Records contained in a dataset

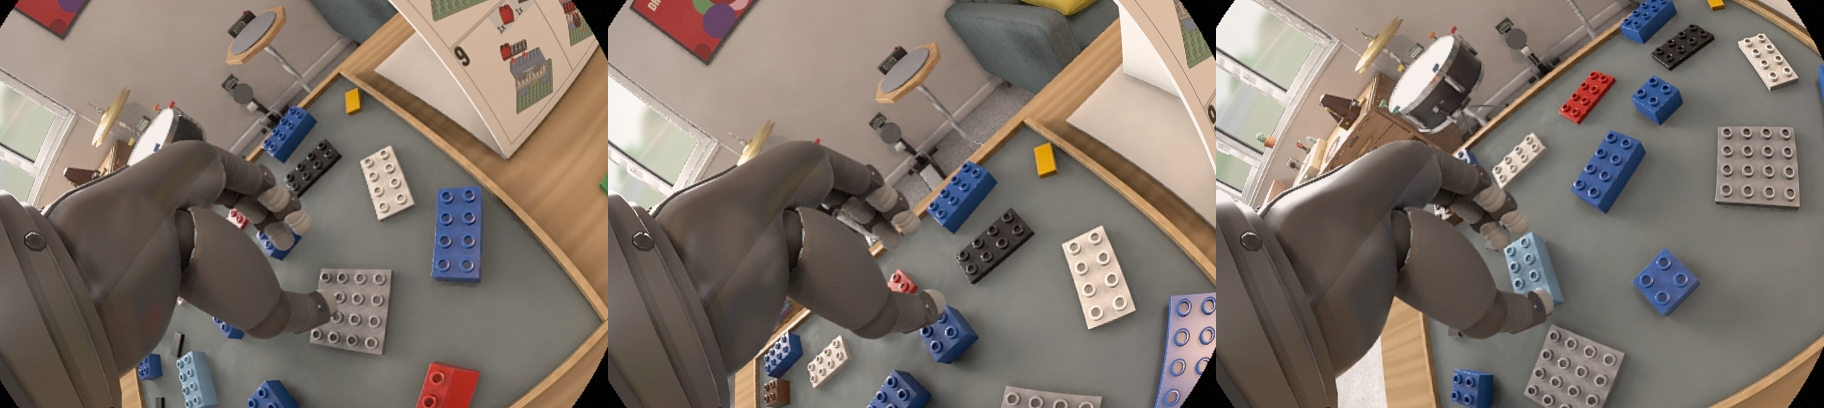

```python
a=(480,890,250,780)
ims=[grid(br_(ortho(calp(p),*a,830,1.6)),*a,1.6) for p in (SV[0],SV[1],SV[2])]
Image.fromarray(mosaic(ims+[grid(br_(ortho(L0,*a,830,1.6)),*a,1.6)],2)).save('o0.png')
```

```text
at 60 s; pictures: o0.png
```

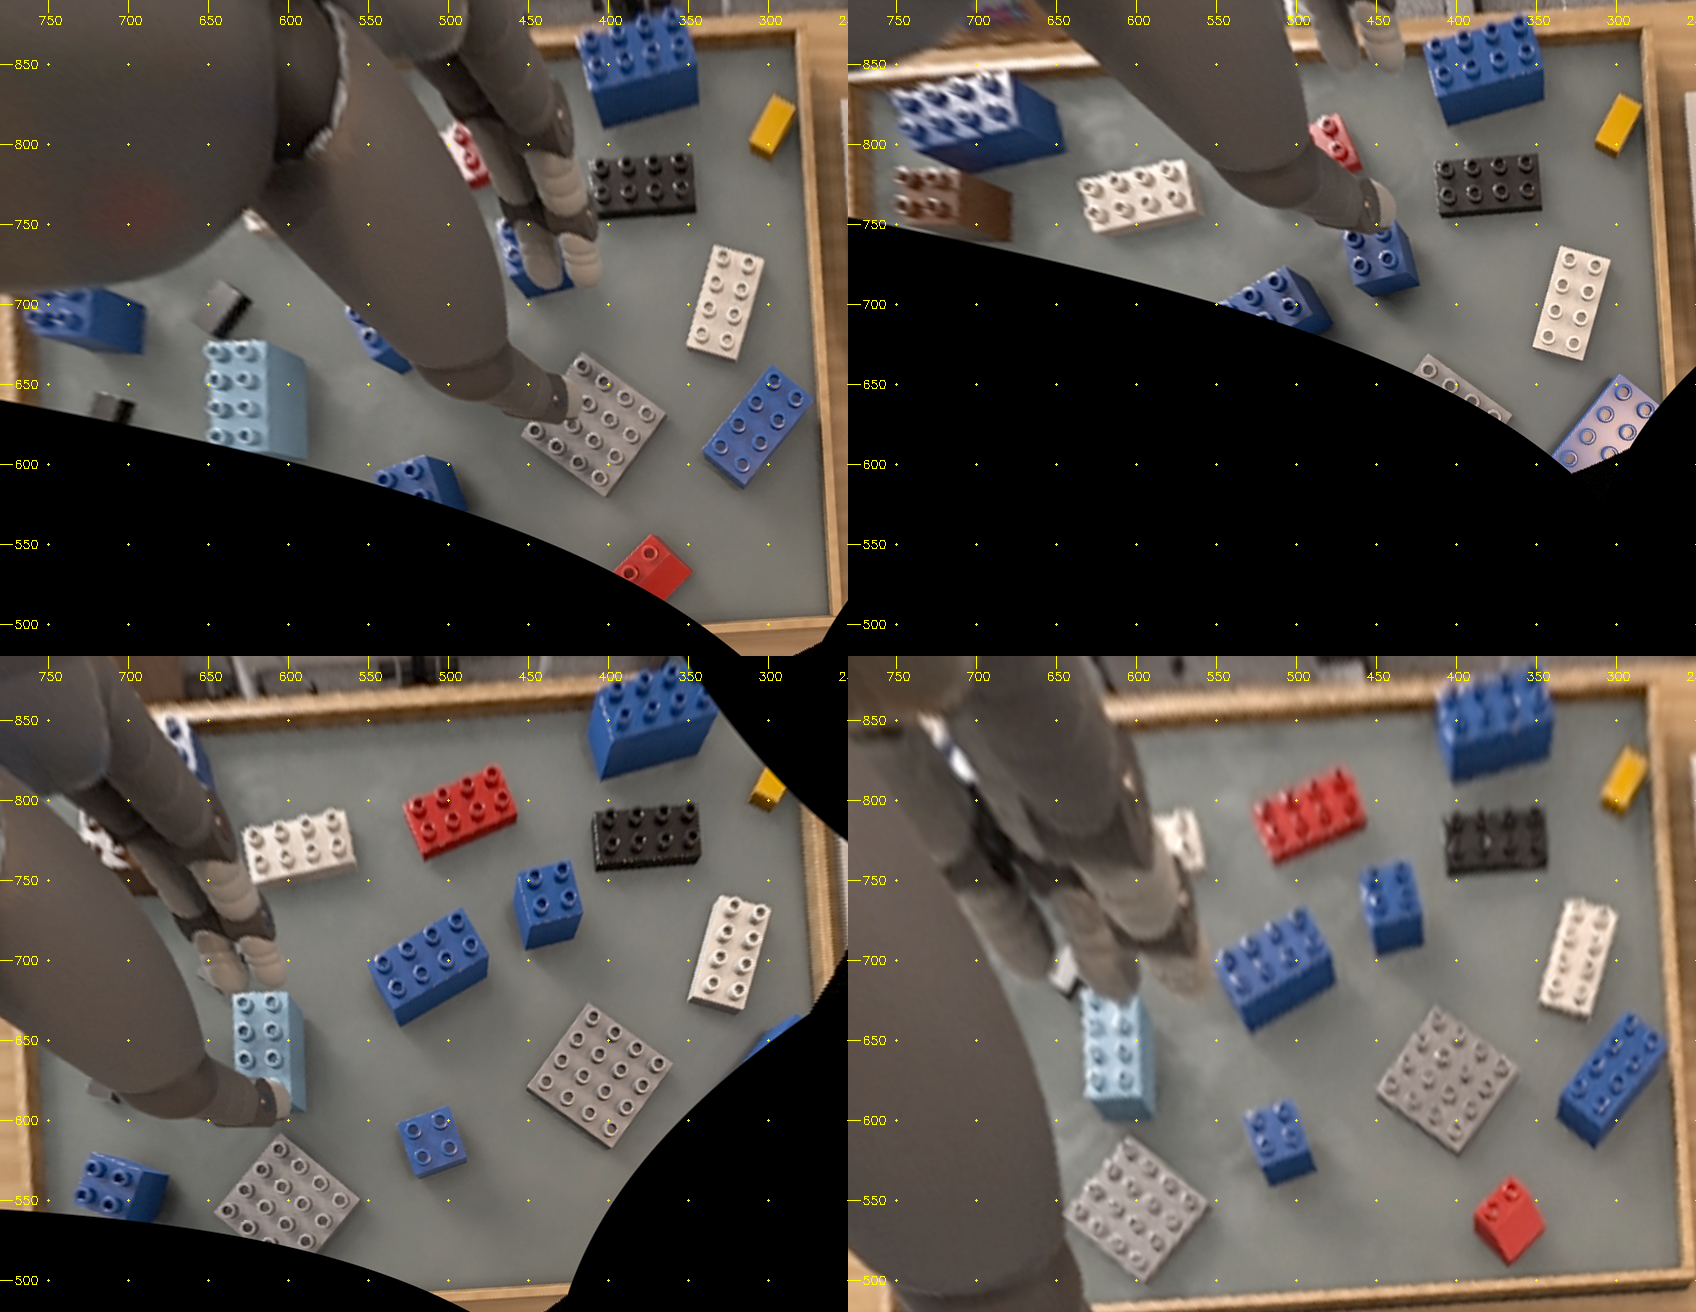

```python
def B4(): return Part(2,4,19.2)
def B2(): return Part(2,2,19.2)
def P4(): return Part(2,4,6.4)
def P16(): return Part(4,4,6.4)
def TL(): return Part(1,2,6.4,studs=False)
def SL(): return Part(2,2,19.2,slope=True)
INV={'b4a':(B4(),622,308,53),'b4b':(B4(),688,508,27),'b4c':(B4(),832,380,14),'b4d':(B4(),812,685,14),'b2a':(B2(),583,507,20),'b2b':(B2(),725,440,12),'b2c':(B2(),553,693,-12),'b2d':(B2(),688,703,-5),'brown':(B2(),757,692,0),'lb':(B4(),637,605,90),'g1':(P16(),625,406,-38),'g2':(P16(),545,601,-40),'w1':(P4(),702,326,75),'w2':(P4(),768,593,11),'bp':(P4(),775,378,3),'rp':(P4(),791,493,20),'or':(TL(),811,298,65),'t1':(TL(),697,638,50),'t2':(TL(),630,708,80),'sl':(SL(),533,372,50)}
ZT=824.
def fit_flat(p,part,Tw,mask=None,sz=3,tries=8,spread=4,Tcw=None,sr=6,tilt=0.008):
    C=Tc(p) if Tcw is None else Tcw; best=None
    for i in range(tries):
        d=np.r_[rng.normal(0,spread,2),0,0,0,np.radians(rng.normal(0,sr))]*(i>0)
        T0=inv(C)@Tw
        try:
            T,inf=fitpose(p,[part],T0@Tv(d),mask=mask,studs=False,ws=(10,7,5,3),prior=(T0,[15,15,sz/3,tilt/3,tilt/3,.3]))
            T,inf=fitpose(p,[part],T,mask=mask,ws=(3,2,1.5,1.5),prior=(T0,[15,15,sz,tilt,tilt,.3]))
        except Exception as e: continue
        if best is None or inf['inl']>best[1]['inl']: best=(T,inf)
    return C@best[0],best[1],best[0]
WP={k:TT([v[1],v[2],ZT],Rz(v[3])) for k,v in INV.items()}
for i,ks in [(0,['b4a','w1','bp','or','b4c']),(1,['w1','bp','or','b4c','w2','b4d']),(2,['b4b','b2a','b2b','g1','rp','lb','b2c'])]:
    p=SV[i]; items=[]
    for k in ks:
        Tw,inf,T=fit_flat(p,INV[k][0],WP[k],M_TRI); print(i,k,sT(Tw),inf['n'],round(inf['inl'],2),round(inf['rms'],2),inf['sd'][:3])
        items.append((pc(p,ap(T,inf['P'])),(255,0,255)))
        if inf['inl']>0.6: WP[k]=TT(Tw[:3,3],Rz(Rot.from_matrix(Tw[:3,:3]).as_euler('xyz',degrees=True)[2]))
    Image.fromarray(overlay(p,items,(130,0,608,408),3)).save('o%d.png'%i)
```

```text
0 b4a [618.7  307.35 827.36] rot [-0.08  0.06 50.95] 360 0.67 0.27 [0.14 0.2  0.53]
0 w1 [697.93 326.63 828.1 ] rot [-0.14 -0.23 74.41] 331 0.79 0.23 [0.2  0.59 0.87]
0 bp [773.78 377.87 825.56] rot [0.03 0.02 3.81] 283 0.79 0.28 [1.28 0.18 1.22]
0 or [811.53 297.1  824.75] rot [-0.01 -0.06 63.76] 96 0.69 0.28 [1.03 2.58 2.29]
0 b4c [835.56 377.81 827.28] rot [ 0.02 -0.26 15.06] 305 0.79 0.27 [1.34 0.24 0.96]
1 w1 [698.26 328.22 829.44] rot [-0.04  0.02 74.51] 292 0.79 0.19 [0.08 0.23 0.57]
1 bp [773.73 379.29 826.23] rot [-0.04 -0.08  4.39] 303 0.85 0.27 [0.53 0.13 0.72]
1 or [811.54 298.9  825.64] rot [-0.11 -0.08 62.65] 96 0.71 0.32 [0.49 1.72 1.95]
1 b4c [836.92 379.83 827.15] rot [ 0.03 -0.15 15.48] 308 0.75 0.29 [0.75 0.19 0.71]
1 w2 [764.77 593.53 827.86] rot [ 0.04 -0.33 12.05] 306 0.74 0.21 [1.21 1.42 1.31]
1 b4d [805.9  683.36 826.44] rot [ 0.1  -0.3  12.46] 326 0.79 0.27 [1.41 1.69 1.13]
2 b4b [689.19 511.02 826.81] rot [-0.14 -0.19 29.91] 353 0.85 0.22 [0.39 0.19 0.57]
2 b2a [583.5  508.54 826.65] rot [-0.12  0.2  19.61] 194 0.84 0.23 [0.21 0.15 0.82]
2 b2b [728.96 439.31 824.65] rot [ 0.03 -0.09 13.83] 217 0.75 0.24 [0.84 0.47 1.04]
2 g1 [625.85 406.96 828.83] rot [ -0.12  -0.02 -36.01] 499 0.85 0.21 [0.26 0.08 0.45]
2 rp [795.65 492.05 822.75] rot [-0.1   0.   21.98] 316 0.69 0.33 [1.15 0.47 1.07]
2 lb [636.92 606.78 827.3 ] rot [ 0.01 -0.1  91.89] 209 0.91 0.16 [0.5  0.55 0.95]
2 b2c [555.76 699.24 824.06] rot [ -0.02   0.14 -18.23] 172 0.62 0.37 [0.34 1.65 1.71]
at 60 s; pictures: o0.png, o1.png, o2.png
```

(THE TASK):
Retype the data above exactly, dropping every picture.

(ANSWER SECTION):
```python
a=(480,890,250,780)
ims=[grid(br_(ortho(calp(p),*a,830,1.6)),*a,1.6) for p in (SV[0],SV[1],SV[2])]
Image.fromarray(mosaic(ims+[grid(br_(ortho(L0,*a,830,1.6)),*a,1.6)],2)).save('o0.png')
```

```text
at 60 s; pictures: o0.png
```


```python
def B4(): return Part(2,4,19.2)
def B2(): return Part(2,2,19.2)
def P4(): return Part(2,4,6.4)
def P16(): return Part(4,4,6.4)
def TL(): return Part(1,2,6.4,studs=False)
def SL(): return Part(2,2,19.2,slope=True)
INV={'b4a':(B4(),622,308,53),'b4b':(B4(),688,508,27),'b4c':(B4(),832,380,14),'b4d':(B4(),812,685,14),'b2a':(B2(),583,507,20),'b2b':(B2(),725,440,12),'b2c':(B2(),553,693,-12),'b2d':(B2(),688,703,-5),'brown':(B2(),757,692,0),'lb':(B4(),637,605,90),'g1':(P16(),625,406,-38),'g2':(P16(),545,601,-40),'w1':(P4(),702,326,75),'w2':(P4(),768,593,11),'bp':(P4(),775,378,3),'rp':(P4(),791,493,20),'or':(TL(),811,298,65),'t1':(TL(),697,638,50),'t2':(TL(),630,708,80),'sl':(SL(),533,372,50)}
ZT=824.
def fit_flat(p,part,Tw,mask=None,sz=3,tries=8,spread=4,Tcw=None,sr=6,tilt=0.008):
    C=Tc(p) if Tcw is None else Tcw; best=None
    for i in range(tries):
        d=np.r_[rng.normal(0,spread,2),0,0,0,np.radians(rng.normal(0,sr))]*(i>0)
        T0=inv(C)@Tw
        try:
            T,inf=fitpose(p,[part],T0@Tv(d),mask=mask,studs=False,ws=(10,7,5,3),prior=(T0,[15,15,sz/3,tilt/3,tilt/3,.3]))
            T,inf=fitpose(p,[part],T,mask=mask,ws=(3,2,1.5,1.5),prior=(T0,[15,15,sz,tilt,tilt,.3]))
        except Exception as e: continue
        if best is None or inf['inl']>best[1]['inl']: best=(T,inf)
    return C@best[0],best[1],best[0]
WP={k:TT([v[1],v[2],ZT],Rz(v[3])) for k,v in INV.items()}
for i,ks in [(0,['b4a','w1','bp','or','b4c']),(1,['w1','bp','or','b4c','w2','b4d']),(2,['b4b','b2a','b2b','g1','rp','lb','b2c'])]:
    p=SV[i]; items=[]
    for k in ks:
        Tw,inf,T=fit_flat(p,INV[k][0],WP[k],M_TRI); print(i,k,sT(Tw),inf['n'],round(inf['inl'],2),round(inf['rms'],2),inf['sd'][:3])
        items.append((pc(p,ap(T,inf['P'])),(255,0,255)))
        if inf['inl']>0.6: WP[k]=TT(Tw[:3,3],Rz(Rot.from_matrix(Tw[:3,:3]).as_euler('xyz',degrees=True)[2]))
    Image.fromarray(overlay(p,items,(130,0,608,408),3)).save('o%d.png'%i)
```

```text
0 b4a [618.7  307.35 827.36] rot [-0.08  0.06 50.95] 360 0.67 0.27 [0.14 0.2  0.53]
0 w1 [697.93 326.63 828.1 ] rot [-0.14 -0.23 74.41] 331 0.79 0.23 [0.2  0.59 0.87]
0 bp [773.78 377.87 825.56] rot [0.03 0.02 3.81] 283 0.79 0.28 [1.28 0.18 1.22]
0 or [811.53 297.1  824.75] rot [-0.01 -0.06 63.76] 96 0.69 0.28 [1.03 2.58 2.29]
0 b4c [835.56 377.81 827.28] rot [ 0.02 -0.26 15.06] 305 0.79 0.27 [1.34 0.24 0.96]
1 w1 [698.26 328.22 829.44] rot [-0.04  0.02 74.51] 292 0.79 0.19 [0.08 0.23 0.57]
1 bp [773.73 379.29 826.23] rot [-0.04 -0.08  4.39] 303 0.85 0.27 [0.53 0.13 0.72]
1 or [811.54 298.9  825.64] rot [-0.11 -0.08 62.65] 96 0.71 0.32 [0.49 1.72 1.95]
1 b4c [836.92 379.83 827.15] rot [ 0.03 -0.15 15.48] 308 0.75 0.29 [0.75 0.19 0.71]
1 w2 [764.77 593.53 827.86] rot [ 0.04 -0.33 12.05] 306 0.74 0.21 [1.21 1.42 1.31]
1 b4d [805.9  683.36 826.44] rot [ 0.1  -0.3  12.46] 326 0.79 0.27 [1.41 1.69 1.13]
2 b4b [689.19 511.02 826.81] rot [-0.14 -0.19 29.91] 353 0.85 0.22 [0.39 0.19 0.57]
2 b2a [583.5  508.54 826.65] rot [-0.12  0.2  19.61] 194 0.84 0.23 [0.21 0.15 0.82]
2 b2b [728.96 439.31 824.65] rot [ 0.03 -0.09 13.83] 217 0.75 0.24 [0.84 0.47 1.04]
2 g1 [625.85 406.96 828.83] rot [ -0.12  -0.02 -36.01] 499 0.85 0.21 [0.26 0.08 0.45]
2 rp [795.65 492.05 822.75] rot [-0.1   0.   21.98] 316 0.69 0.33 [1.15 0.47 1.07]
2 lb [636.92 606.78 827.3 ] rot [ 0.01 -0.1  91.89] 209 0.91 0.16 [0.5  0.55 0.95]
2 b2c [555.76 699.24 824.06] rot [ -0.02   0.14 -18.23] 172 0.62 0.37 [0.34 1.65 1.71]
at 60 s; pictures: o0.png, o1.png, o2.png
```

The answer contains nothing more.